Of the 140 spaces at Front Street, 60 percent are art studios and galleries. The rest are small businesses that sell furniture, jewelry, crafts, candles, lotions and other merchandise. Front Street hosts workshops and open houses on the first Friday and third Sunday of the month. First Fridays have been well attended, attracting people who come to cruise the galleries and enjoy cheese, wine and music. During open houses in the summer, the streets around the buildings are blocked off and food trucks pull into the courtyard. Music, salsa dancing and movies have been part of the festivities.
Cebulash said the Wright State Alumni Gallery serves as a showcase for alumni who are active artists and have remained in the area, for alumni artists no longer in the area and for alumni who may have gone on to non-art careers but still make art as a hobby.
Director of the gallery is painter and alumnus Landon Jones, who serves on a volunteer basis. Jones helps alumni organize exhibits and even helps them put up their work, whether it be painting, photography, sculpture or printmaking. The gallery is open on First Fridays and Third Sundays by appointment.

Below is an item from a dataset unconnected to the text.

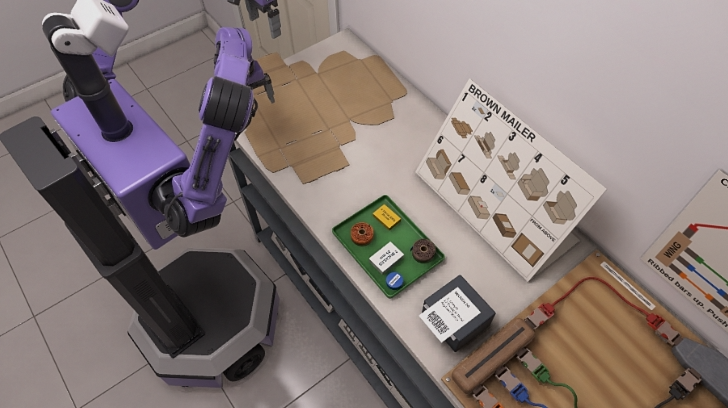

“So far, it’s been great,” said Cebulash. “Landon has this entire year already booked. We’ve got alumni from as far away as Illinois and Tennessee who are scheduled to have exhibitions. The space is getting a lot of traffic, and the alumni are getting some nice exposure.”
Cebulash said the gallery is a good way for alumni to stay in touch with each other and the Wright State art department. It also enables older more experienced alumni to connect with younger graduates and pass along their knowledge.
Carol Lundin said Front Street is thrilled to have recent Wright State graduates making and showing their art because participation by the next generation is key to a thriving arts community and a way to keep young artists in Dayton.
“Wright State sits directly in our target audience,” she said. “Those are the people you invest in who may stay here.”
One of the artists who shares a studio at Front Street is Eva Lewis, of Bellbrook. She graduated from Wright State in 2017 with a bachelor’s degree in painting and minor in art history.
“Being able to walk through other artists’ studios is very inspiring,” said Lewis, adding that connections she’s made at Front Street have resulted in her getting invited to display her work in art shows.
Richard Lundin says the success of Front Street has him thinking big. “Our long-range goal is to keep this community growing and really put Dayton on the map as far as the arts scenes go,” he said.